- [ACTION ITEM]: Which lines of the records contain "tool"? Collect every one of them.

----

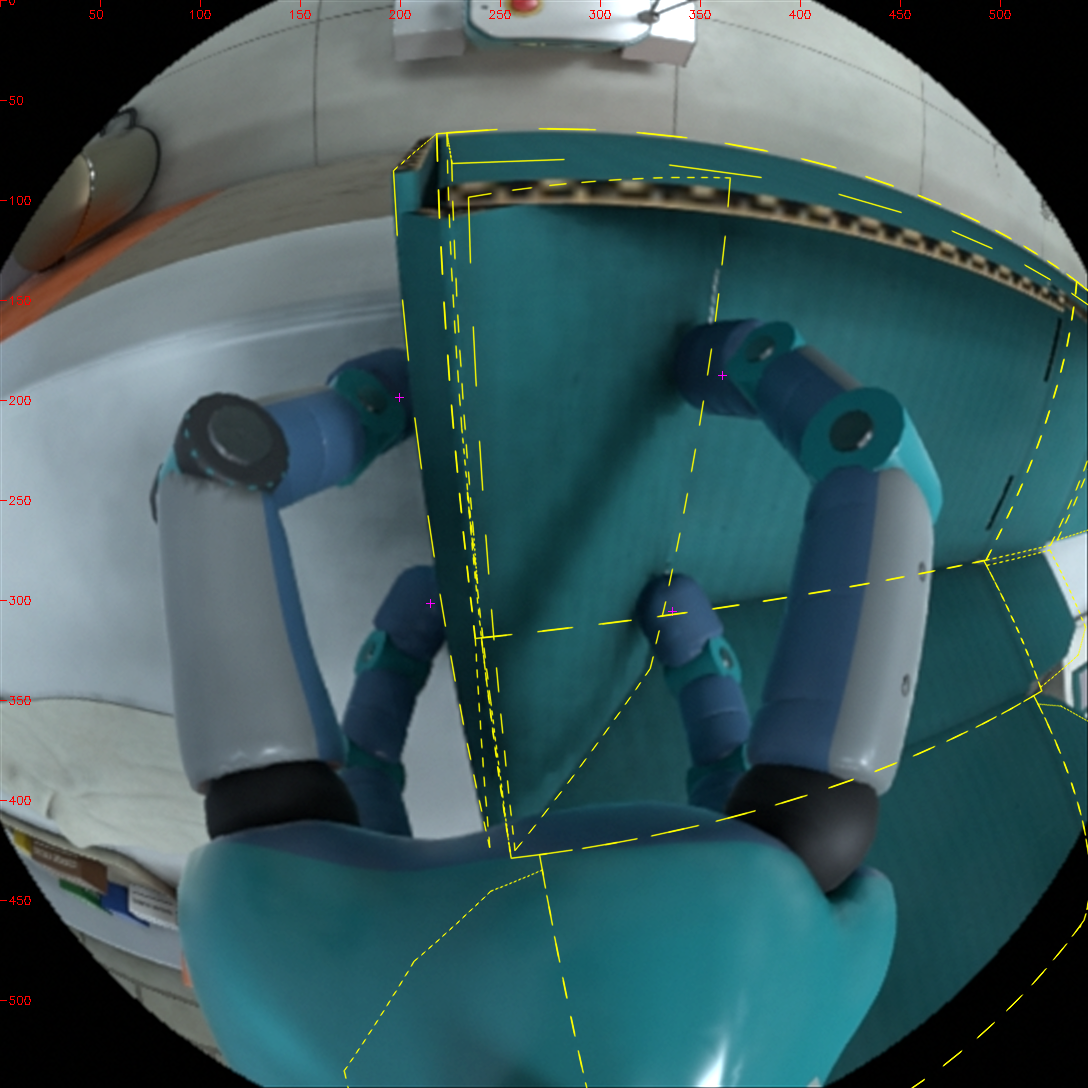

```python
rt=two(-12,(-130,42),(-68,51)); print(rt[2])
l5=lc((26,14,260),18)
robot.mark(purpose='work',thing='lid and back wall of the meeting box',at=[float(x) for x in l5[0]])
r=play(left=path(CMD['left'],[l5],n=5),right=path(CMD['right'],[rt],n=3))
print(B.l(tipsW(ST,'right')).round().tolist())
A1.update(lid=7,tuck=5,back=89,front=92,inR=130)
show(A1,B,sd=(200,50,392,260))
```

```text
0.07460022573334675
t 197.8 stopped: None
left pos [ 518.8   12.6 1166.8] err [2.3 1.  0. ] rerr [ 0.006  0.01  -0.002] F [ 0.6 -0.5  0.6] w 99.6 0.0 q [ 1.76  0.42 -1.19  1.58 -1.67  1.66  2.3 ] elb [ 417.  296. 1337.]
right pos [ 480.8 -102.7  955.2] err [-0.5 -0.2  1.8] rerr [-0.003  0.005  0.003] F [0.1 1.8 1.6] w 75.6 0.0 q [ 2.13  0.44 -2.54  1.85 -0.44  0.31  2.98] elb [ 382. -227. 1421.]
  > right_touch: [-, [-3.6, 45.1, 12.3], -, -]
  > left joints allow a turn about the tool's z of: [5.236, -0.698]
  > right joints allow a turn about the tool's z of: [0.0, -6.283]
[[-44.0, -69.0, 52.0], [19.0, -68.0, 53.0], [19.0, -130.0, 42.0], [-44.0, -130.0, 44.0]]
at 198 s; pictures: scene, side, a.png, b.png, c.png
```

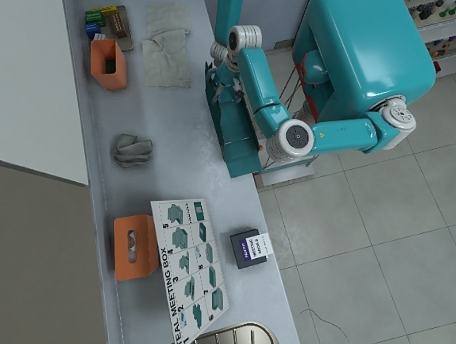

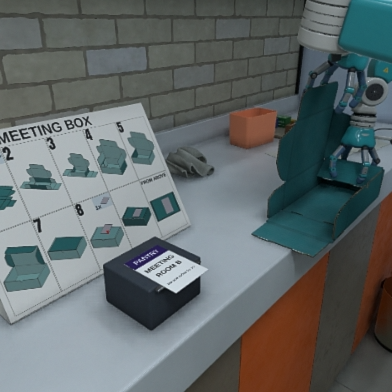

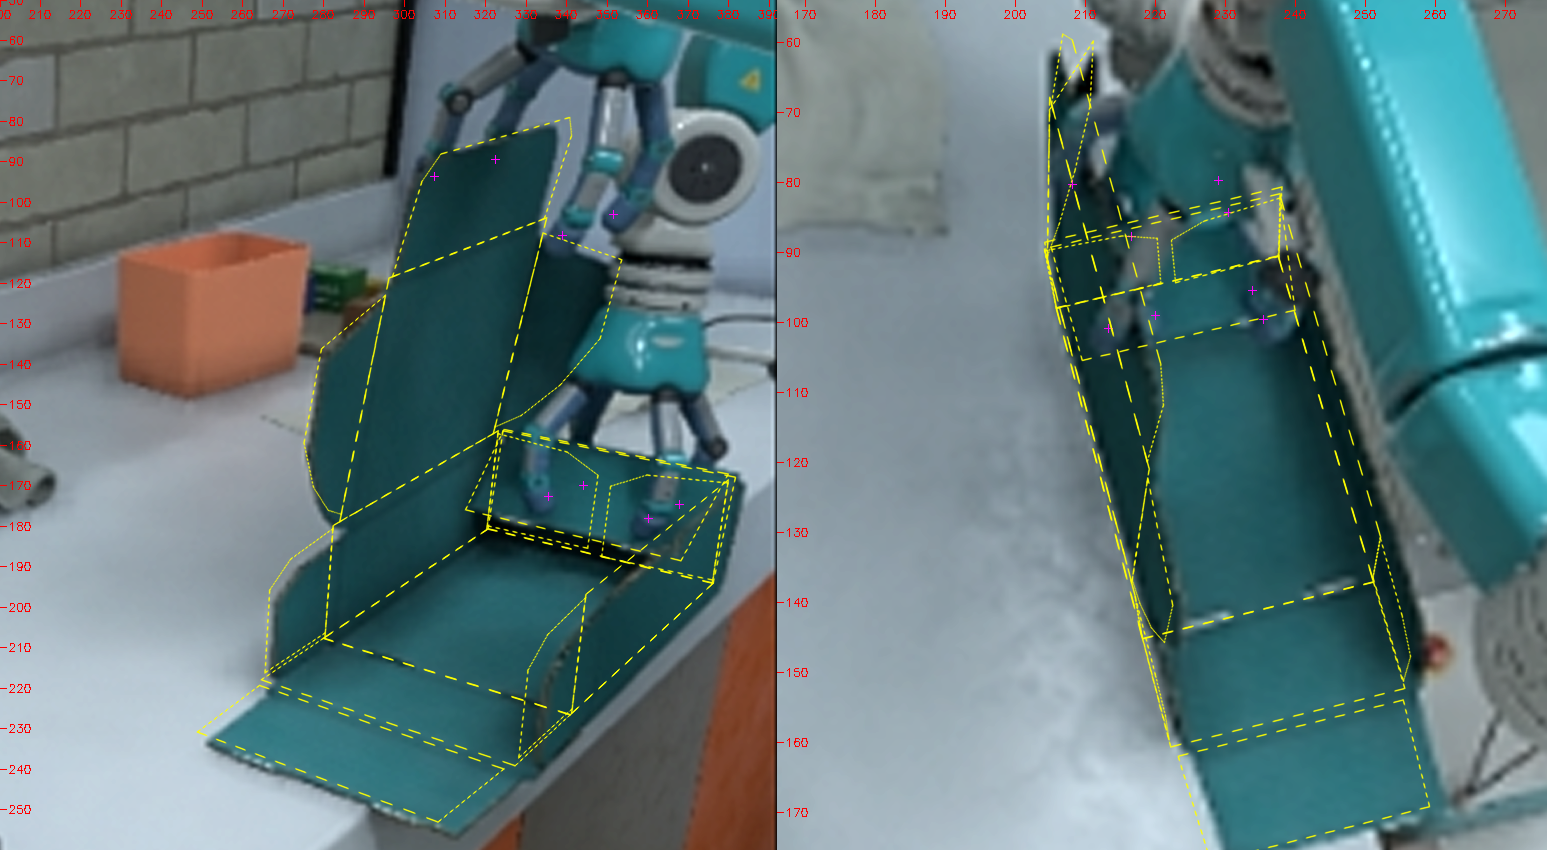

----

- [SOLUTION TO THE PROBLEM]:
  > left joints allow a turn about the tool's z of: [5.236, -0.698]
  > right joints allow a turn about the tool's z of: [0.0, -6.283]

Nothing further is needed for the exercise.